A well-constrained estimate for the timing of the salmonid whole genome duplication reveals major decoupling from species diversification

Abstract

Whole genome duplication (WGD) is often considered to be mechanistically associated with species diversification. Such ideas have been anecdotally attached to a WGD at the stem of the salmonid fish family, but remain untested. Here, we characterized an extensive set of gene paralogues retained from the salmonid WGD, in species covering the major lineages (subfamilies Salmoninae, Thymallinae and Coregoninae).

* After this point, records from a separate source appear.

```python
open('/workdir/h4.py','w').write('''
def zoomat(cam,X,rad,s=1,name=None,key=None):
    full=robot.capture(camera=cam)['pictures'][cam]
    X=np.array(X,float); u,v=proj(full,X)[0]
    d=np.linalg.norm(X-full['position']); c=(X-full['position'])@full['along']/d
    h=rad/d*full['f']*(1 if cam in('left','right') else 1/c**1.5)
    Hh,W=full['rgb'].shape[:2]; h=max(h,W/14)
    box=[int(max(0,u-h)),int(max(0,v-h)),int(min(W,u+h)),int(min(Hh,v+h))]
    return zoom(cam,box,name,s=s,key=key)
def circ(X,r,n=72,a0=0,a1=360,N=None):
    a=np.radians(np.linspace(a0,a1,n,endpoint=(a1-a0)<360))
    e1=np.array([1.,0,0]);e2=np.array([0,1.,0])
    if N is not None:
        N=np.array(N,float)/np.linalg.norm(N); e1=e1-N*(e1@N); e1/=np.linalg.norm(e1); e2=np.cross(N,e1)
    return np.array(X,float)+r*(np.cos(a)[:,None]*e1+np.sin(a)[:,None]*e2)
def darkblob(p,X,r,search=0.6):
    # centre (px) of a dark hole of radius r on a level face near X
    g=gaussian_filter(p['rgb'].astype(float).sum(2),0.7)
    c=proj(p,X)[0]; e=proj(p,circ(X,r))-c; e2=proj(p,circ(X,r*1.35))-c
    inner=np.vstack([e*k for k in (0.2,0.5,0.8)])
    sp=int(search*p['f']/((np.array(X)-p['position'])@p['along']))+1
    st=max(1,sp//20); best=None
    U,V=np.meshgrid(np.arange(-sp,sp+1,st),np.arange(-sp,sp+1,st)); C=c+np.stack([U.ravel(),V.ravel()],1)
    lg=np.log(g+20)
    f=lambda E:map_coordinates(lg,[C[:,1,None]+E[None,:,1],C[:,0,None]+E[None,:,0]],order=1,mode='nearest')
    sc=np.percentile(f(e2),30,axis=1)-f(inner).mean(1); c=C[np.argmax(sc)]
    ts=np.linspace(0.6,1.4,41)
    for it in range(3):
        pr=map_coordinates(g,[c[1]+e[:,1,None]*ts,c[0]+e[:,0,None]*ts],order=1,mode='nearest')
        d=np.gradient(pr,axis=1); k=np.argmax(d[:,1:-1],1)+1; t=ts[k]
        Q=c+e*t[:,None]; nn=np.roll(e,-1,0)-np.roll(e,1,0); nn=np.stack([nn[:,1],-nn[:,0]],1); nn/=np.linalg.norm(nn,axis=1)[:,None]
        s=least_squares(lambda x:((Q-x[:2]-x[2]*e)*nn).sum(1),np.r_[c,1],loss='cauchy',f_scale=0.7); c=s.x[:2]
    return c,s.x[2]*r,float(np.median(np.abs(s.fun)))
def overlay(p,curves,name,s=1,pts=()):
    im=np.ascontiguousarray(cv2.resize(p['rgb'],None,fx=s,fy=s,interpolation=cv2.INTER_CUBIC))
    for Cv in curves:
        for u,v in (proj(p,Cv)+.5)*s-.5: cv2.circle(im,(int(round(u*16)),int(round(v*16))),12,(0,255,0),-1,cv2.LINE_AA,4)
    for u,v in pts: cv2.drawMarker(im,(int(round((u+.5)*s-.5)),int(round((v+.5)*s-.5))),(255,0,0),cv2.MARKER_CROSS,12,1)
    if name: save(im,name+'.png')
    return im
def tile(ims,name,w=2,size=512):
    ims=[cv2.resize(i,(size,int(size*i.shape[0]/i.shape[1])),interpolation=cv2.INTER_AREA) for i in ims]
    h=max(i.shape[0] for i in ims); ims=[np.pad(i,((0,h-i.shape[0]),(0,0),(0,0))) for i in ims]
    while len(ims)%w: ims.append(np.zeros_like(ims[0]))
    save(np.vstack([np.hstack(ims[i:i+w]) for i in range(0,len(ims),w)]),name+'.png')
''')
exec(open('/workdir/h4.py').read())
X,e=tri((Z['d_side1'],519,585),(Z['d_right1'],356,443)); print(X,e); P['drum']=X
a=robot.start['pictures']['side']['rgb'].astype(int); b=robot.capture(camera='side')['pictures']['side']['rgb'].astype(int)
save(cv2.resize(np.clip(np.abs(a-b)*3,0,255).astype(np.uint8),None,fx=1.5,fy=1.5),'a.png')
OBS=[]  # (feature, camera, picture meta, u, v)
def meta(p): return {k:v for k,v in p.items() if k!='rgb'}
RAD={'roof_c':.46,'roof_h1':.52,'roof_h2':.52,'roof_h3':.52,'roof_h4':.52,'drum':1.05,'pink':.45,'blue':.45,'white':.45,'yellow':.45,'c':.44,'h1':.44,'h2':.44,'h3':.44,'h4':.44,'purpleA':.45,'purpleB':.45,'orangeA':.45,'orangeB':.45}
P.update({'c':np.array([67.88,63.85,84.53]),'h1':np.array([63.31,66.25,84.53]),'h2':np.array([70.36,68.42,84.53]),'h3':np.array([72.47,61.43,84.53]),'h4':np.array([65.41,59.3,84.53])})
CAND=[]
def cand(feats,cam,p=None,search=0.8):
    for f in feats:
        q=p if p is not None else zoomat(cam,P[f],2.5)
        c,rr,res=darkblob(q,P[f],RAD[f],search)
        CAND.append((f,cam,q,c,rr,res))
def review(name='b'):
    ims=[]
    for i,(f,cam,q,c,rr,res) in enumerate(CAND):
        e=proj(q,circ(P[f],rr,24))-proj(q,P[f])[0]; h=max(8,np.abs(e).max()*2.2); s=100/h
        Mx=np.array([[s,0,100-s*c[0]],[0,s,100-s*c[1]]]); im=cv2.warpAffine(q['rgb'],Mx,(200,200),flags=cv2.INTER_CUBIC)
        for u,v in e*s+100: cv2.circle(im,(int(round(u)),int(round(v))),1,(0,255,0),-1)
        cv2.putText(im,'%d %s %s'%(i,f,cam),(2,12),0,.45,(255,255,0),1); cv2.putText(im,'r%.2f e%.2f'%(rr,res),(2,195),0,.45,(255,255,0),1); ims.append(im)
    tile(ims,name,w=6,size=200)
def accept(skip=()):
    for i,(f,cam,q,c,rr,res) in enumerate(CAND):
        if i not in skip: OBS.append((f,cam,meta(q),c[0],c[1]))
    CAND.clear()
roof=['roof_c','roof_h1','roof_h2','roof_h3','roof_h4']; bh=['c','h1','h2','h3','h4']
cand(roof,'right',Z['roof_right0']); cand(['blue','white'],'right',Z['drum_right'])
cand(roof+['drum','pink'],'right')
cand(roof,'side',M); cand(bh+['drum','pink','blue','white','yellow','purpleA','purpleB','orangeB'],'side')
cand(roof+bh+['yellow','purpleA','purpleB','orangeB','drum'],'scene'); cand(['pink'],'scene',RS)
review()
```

By combining the data in calibrated relaxed molecular clock analyses, we provide the first well-constrained and direct estimate for the timing of the salmonid WGD. Our results suggest that the event occurred no later in time than 88 Ma and that 40-50 Myr passed subsequently until the subfamilies diverged. We also recovered a Thymallinae-Coregoninae sister relationship with maximal support. Comparative phylogenetic tests demonstrated that salmonid diversification patterns are closely allied in time with the continuous climatic cooling that followed the Eocene-Oligocene transition, with the highest diversification rates coinciding with recent ice ages. Further tests revealed considerably higher speciation rates in lineages that evolved anadromy--the physiological capacity to migrate between fresh and seawater--than in sister groups that retained the ancestral state of freshwater residency. Anadromy, which probably evolved in response to climatic cooling, is an established catalyst of genetic isolation, particularly during environmental perturbations (for example, glaciation cycles). We thus conclude that climate-linked ecophysiological factors, rather than WGD, were the primary drivers of salmonid diversification.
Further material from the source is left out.